He prefers watermelon juice to champagne and his one indulgence as team Mercedes partied hard at the exclusive Amber Lounge was a cognac in a stemmed bowl. He took two sips, and put it down. He didn’t much care for the taste, anyway, and wanted to stay fresh.

As the newly crowned drivers’ champion - Britain’s first multiple winner since the days of Sir Jackie Stewart - this was his night. Yet, as he took his place among friends, family and colleagues, watching those he loved at their happiest, he wasn’t thinking mere shallow triumphalism.

Hamilton, an increasingly mature 29, was looking back as well as forward. To karts, and childhood Christmas presents, and the view across the road to the hostel in Stevenage. To his dad in the garage and Knorr’s chicken and noodle soup. The formative years, a biographer would call them; or the making of a champion.

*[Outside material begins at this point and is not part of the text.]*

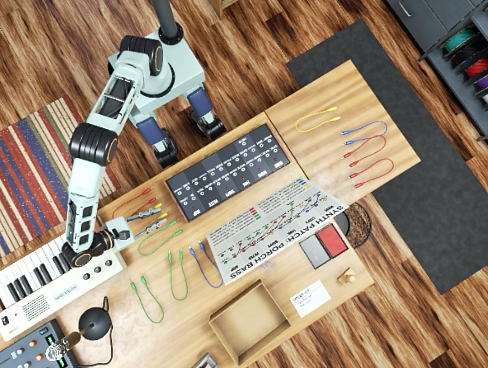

Hamilton smiled, and drank it all in, minus the alcohol, of course. The following morning he would be early on parade for his team and sponsors, very much the bling millionaire. Diamond-encrusted gold chains, diamond-studded ear-rings and a monochrome ensemble faultlessly styled: black cap, white shirt, straight-legged black trousers, huge white boots.

Hamilton was the picture of successful affluence in a region famous for it. At the Westin Resort in Abu Dhabi, the council house kid fitted right in.

LOOKING BACK

“What did we do last night? We had a nice dinner and reminisced about all the different things we experienced over the years,” Hamilton said. “It was all there, the days spent in the back of a trailer, sitting by the gas heater with a flask of chicken noodle soup, shaking my dad’s hand just before going out there. All the stages we went through.

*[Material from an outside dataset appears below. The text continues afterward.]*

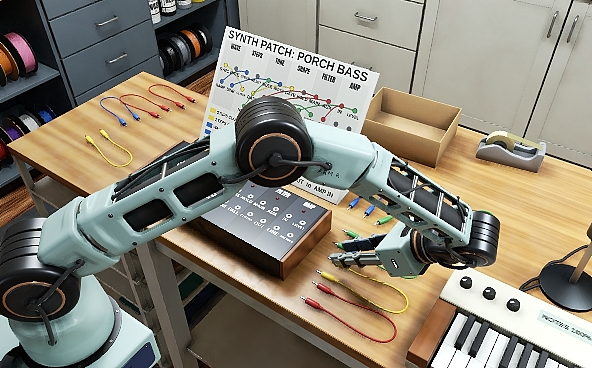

“It would be a real shame to forget those days. I remember them like yesterday. Being at my radio-controlled race track down a country lane. I remember what it looked like, how we would get there. I remember my first petrol car. This guy turned up down a back road in Stevenage and he wanted to flog his little petrol car.

“I was five. I didn’t know what money was. I probably had 5p to my name. My dad paid for it. I had only driven radio controlled until then. I remember getting that petrol car and driving it around and I was really quick. And then I blew the engine up. It was old. Yeah, that was the coolest day.

“There was a track, the Rye House Kart Circuit and you’ll get all sorts down there. I’d be in a little kart and a great big petrol thing would go past me - whoosh. It was terrifying. And your first instinct was to catch them up and overtake, but of course you couldn’t go that fast. But I tried.

“It’s all still there. I remember walking in and seeing my dad building my next radio-controlled car, every day after work. I cut my finger on a blade that he was using to shape the body. I remember the day he built the two sheds for our go-kart - I remember exactly what that looked like. And I remember the day I arrived at my dad’s from my mum’s at Christmas, looking through the letterbox because there was nobody in and saw the present on the table, my first go-kart, all wrapped.

“I left, but I knew I had it, and I didn’t want him to know because it was a surprise, so I virtually walked in backwards and went upstairs when he came home, so I didn’t see it and I could pretend.

“So many memories, man. I remember the red and white flask full of Knorr’s chicken and noodle soup - it’s the best. I still have it to this day.

“I could bore people with all the moments that were special to me - all the people that have helped, guided and supported me through this.

“My mum doesn’t miss a race. She’s never here, never in the limelight, but she’s the best.”

Hamilton has met Barack Obama and Vladimir Putin this year. He was asked for his favourite of the many text messages since Sunday’s triumph. To the chagrin of politicians and star stuffers everywhere he replied with two words. “My mum,” he said.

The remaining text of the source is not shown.